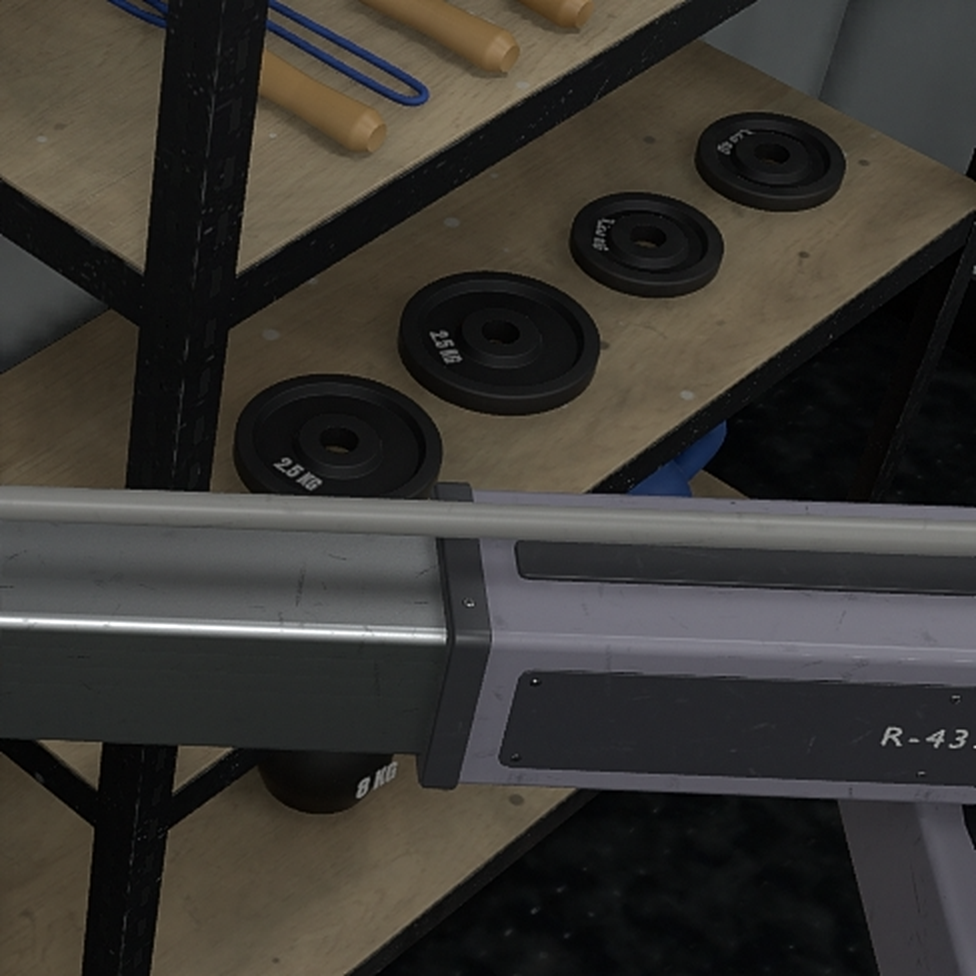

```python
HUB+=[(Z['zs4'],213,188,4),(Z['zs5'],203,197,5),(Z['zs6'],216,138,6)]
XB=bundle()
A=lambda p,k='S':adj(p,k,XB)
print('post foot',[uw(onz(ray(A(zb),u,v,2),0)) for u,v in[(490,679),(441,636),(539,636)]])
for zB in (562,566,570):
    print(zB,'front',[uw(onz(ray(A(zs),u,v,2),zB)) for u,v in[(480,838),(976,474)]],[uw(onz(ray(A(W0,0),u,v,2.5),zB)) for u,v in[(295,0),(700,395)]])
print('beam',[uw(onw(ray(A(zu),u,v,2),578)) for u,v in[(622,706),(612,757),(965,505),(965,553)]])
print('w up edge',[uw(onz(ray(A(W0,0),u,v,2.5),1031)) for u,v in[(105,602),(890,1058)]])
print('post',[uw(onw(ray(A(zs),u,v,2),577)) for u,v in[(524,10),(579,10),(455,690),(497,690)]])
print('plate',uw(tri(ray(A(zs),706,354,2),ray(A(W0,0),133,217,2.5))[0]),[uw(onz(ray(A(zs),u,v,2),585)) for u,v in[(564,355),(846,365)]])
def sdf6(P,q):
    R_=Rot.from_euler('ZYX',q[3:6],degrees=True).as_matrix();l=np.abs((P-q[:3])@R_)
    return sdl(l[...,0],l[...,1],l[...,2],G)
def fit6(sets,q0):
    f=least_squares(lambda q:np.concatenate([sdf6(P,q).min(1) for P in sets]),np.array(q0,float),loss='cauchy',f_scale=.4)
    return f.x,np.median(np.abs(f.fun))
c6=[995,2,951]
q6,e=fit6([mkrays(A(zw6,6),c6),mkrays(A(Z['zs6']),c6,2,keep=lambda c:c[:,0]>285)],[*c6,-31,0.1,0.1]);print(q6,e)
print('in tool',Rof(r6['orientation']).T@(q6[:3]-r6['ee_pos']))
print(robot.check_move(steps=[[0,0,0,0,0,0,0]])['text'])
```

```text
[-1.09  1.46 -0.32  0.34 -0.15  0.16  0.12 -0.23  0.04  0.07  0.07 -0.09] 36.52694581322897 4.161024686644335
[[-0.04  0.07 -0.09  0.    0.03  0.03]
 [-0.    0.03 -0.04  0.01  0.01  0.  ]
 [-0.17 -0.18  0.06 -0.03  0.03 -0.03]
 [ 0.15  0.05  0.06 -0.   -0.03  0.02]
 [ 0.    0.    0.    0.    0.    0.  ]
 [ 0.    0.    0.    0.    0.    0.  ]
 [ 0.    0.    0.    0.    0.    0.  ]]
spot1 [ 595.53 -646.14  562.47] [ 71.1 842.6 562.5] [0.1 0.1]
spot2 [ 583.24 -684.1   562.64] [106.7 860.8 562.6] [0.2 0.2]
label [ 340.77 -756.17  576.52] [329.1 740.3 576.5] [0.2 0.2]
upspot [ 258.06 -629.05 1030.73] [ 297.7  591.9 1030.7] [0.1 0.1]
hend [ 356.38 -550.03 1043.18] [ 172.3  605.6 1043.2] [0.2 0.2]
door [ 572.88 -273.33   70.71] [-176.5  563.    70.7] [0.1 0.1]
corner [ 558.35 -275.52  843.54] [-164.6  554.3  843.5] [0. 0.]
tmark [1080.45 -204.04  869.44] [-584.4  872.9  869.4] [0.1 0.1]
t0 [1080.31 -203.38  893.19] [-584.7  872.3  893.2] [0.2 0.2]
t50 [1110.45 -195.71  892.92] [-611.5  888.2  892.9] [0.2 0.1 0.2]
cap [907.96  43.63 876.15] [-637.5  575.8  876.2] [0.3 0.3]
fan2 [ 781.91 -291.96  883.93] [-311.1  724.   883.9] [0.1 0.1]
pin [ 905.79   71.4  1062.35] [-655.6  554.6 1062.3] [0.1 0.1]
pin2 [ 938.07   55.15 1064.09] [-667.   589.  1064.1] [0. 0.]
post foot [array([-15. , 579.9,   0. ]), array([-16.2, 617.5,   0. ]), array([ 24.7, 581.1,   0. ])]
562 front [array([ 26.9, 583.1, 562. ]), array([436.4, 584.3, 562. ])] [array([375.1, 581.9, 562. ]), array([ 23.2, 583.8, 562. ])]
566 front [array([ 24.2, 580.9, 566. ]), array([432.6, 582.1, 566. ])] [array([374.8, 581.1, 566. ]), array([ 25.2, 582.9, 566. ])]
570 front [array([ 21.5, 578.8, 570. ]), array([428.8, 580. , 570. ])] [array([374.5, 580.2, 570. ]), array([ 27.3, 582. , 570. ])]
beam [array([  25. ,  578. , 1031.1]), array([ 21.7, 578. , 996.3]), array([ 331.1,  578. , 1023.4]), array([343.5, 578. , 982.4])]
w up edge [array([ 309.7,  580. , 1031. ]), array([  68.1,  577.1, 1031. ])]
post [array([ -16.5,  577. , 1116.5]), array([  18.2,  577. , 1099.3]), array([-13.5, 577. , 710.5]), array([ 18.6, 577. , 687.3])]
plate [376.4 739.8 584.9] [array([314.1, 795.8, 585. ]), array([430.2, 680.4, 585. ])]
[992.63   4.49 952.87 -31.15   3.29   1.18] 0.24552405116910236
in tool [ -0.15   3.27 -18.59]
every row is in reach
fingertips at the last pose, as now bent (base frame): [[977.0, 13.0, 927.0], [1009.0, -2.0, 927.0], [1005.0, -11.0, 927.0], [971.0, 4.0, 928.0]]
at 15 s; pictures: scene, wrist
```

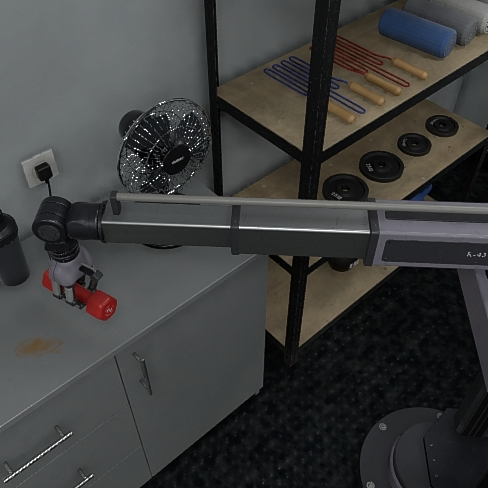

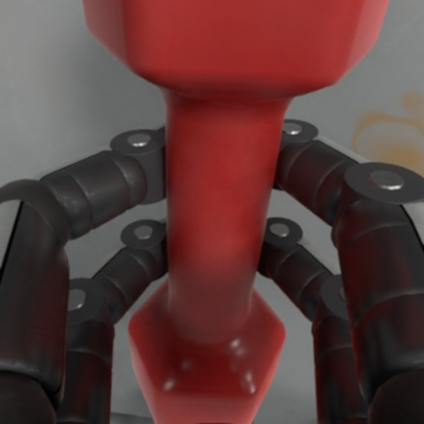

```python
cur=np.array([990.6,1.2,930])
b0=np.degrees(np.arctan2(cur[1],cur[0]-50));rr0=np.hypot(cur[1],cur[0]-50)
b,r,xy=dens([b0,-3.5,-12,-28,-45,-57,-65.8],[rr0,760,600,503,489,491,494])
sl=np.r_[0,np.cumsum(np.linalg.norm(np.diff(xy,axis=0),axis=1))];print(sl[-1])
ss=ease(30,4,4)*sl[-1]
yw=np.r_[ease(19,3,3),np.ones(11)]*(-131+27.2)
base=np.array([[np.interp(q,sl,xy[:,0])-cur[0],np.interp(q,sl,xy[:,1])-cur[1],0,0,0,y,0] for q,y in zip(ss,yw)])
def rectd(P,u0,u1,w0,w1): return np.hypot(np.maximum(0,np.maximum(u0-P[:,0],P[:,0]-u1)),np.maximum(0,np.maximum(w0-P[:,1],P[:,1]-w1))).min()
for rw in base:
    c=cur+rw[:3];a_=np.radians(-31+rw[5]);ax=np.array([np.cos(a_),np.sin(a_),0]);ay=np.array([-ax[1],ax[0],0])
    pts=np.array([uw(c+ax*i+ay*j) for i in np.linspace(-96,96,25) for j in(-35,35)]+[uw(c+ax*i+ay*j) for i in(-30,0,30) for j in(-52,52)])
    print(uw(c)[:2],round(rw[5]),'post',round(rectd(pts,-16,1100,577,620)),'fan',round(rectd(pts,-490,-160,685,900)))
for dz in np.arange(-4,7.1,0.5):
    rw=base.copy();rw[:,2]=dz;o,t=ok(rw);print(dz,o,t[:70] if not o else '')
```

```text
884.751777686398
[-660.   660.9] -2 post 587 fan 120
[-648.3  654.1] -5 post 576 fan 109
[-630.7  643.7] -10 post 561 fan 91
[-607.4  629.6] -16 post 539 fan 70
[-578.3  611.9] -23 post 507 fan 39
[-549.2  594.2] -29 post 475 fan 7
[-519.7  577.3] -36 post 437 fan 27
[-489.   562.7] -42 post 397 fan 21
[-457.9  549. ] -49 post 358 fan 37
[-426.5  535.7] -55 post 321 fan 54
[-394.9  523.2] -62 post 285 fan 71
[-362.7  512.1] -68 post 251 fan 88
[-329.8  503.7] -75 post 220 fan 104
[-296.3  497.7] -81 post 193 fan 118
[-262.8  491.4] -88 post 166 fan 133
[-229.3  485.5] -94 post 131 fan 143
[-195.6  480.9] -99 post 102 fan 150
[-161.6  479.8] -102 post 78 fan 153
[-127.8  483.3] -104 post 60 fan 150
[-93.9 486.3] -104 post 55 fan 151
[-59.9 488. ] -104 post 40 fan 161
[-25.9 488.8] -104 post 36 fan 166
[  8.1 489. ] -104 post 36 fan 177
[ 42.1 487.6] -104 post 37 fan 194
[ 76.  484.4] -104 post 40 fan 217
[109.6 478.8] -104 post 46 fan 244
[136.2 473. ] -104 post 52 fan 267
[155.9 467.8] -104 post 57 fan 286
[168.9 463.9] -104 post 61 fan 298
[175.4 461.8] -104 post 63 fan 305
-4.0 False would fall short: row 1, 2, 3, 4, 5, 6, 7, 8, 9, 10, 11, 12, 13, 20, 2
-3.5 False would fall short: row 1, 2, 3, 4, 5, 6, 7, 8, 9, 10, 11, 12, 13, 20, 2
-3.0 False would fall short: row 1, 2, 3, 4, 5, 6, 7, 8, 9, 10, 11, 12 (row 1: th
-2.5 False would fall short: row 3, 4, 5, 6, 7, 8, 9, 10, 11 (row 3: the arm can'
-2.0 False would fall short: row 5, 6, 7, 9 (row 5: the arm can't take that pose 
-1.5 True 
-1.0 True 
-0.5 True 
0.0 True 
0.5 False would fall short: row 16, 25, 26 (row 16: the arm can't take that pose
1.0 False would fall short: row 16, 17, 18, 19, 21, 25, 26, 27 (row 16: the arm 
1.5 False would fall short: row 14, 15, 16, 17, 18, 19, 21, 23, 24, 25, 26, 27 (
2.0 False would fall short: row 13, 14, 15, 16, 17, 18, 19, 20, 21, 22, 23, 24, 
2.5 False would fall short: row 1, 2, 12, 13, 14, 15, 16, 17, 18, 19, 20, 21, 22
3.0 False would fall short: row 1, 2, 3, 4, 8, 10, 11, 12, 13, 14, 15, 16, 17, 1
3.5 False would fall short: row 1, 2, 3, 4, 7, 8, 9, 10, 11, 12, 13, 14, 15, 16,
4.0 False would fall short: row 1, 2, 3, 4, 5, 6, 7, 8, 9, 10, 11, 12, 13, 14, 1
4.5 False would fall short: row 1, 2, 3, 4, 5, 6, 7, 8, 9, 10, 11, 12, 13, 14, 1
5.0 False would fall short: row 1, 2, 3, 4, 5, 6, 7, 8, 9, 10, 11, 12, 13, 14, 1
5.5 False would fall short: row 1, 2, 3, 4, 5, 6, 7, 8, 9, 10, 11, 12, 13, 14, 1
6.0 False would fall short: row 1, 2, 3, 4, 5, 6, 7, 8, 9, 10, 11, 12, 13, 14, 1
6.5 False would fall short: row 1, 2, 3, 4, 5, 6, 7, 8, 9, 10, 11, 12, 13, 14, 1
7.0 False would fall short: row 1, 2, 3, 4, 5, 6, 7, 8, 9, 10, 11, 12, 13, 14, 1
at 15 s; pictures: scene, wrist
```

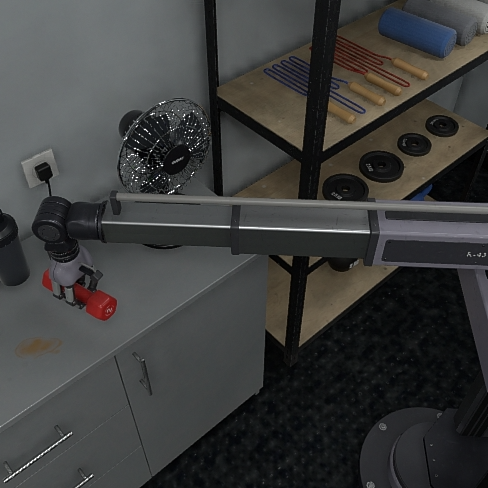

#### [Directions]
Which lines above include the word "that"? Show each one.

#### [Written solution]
-2.0 False would fall short: row 5, 6, 7, 9 (row 5: the arm can't take that pose 
0.5 False would fall short: row 16, 25, 26 (row 16: the arm can't take that pose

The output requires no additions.